THIS LICENSE AGREEMENT (the “Agreement”) is made as of the date this contract is signed (the “Effective Date”) by and between TRADER Corportion (“TRADER”) and the Dealership signing this contract (the “Licensee” or “Dealership”). WHEREAS:

(a) Dealer holds a license to use the MotoCommerce™ digital automotive retailing platform (collectively, the “MotoCommerce Platforms”) and related consulting and support services to the automotive industry (the “MotoCommerce Support Services”) pursuant to a Dealer License Agreement between Motoinsight Inc., as licensor, and the Dealer, as licensee (the “Dealer License Agreement”);

(b) Dealer wishes to use the MotoCommerce Platforms on the online marketplace and related mobile applications (the “Marketplace”) (the MotoCommerce Platforms product on the Marketplace hereafter called “Digital Retailing on”); and;

(c) TRADER wishes to deploy the Digital Retailing on product for the Dealer on the terms and conditions set forth herein. NOW THEREFORE, for good and valuable consideration, the receipt and sufficiency of which is hereby acknowledged, the parties hereto agree as follows:

1. Defined Terms. All capitalized terms not otherwise defined herein shall have the meaning attributed to them in the Dealer License Agreement.

2. Deployment. Subject to the terms and conditions of this Agreement, TRADER will deploy the Digital Retailing on product on the Dealer’s Vehicle Detail Pages (“VDPs”) on the Marketplace. For certainty, except as may be modified hereunder, all of the terms and conditions of the Dealer License Agreement apply to the Dealer’s use of the MotoCommerce Platforms and MotoCommerce Support Services on the Marketplace and Dealer shall be solely responsible and holder TRADER harmless for compliance therewith.

3. Term. This Agreement will become effective on the Effective Date and shall continue until terminated in accordance with Section 5 herein.

4. Fees. TRADER will waive the fees on the Digital Retailing on product until March 31st, 2021 (the “No Fee Period”). Not less than fifteen (15) days prior to expiry of the No Fee Period, TRADER shall advise Dealer of the applicable fees and payment terms related to continued deployment of the Digital Retailing on” product on the Dealer’s VDPs on the Marketplace (the “Fees”). If this Agreement is not terminated in accordance with the terms herein prior to expiry of the No Fee Period, the Fees shall apply thereafter.

5. Inventory Price Updates. Inventory Price updates could take up to 24 hours to reflect on your marketplace VDPs versus within the MotoCommerce tool. The timeline to update pricing will depend on the type of feed set up and its configuration.

6. Termination.

(a) This Agreement shall terminate immediately upon the effective date of termination of the Dealer License Agreement.

(b) During the No Fee Period either party may terminate this Agreement by providing written notice to the other party.

(c) After the No Fee Period, either party may terminate this Agreement at any time, without reason, on thirty (30) days written notice to the other party.

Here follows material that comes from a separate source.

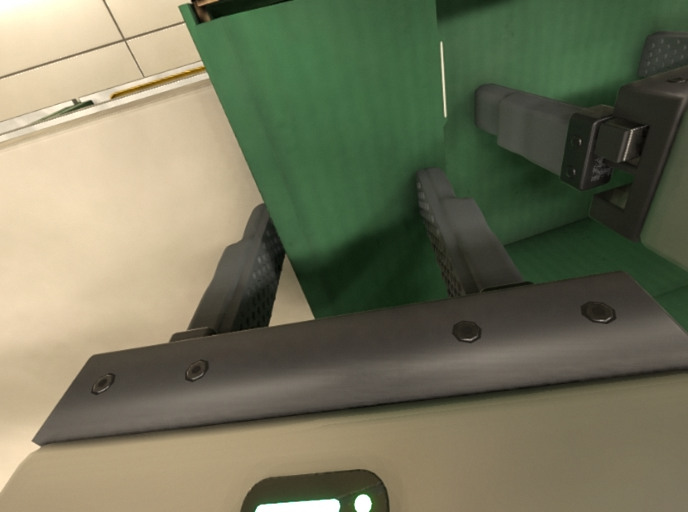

7. Obligations on Termination. Upon the termination of this Agreement for any reason whatsoever, the following shall apply:

(a) The termination of this Agreement for any reason shall be without prejudice to any rights or obligations which shall have accrued before termination;

(b) Each of the parties shall deliver up to the other party and/or, at such other party’s sole discretion, erase and destroy all copies of the Confidential Information or other information of such other party in its control or possession;

(c) Dealership shall cease any and all use of the Digital Retailing on and discontinue use of all MotoCommerce Support Services in association therewith except as may be permitted under the Dealer License Agreement.

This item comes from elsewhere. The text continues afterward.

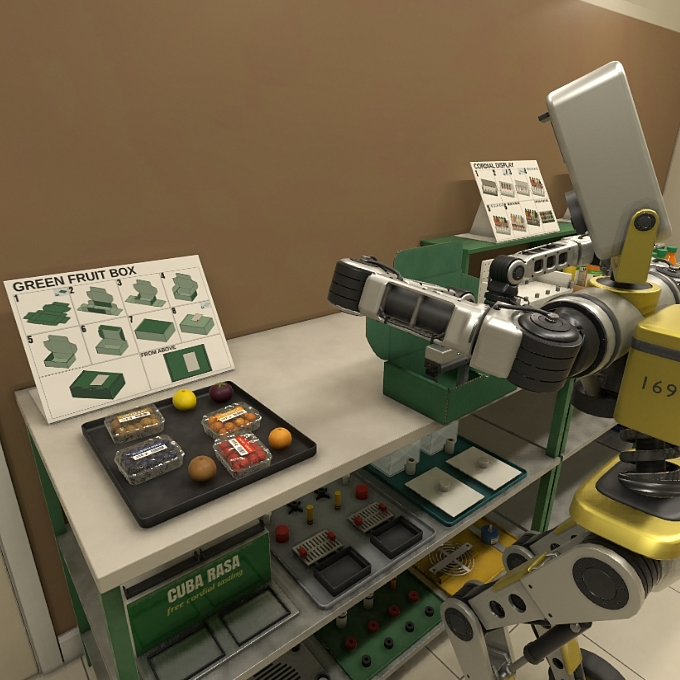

8. General. The validity, interpretation, construction, and performance of this Agreement shall be governed by the laws of the Province of Ontario, without giving effect to the principles of conflict of laws. If for any reason any provision of this Agreement is unenforceable, that provision of the Agreement will be enforced to the maximum extent permissible and the other provisions of this Agreement will remain in full force and effect. TRADER may assign or transfer any of its rights or obligations arising under this Agreement to any third party upon written notice to the Dealer. The Dealer may not assign this Agreement or any part hereof without the prior written consent of TRADER, which consent may be unreasonably withheld. The failure by either party to enforce any provision of this Agreement will not constitute a waiver of future enforcement of that or any other provision. Neither party will be responsible for any failure or delay in its performance under this Agreement due to causes beyond its reasonable control, including but not limited to, labor disputes, strikes, lockouts, pandemic, shortages of or inability to obtain labor, energy, raw materials or supplies, war, riot, act of God, or governmental action. This Agreement, together with the Dealer License Agreement, constitutes the entire agreement between the parties with respect to the subject matter hereof and supersedes any and all agreements, understandings and representations made between the parties prior to the date hereof. This Agreement shall not be amended except by written agreement between the parties. This Agreement may be executed in counterparts, each of which is an original and together will constitute one and the same agreement. This Agreement may be transmitted by email via a portable document format or facsimile transmission by any party to the other and the electronic or facsimile copy shall be deemed to be an original.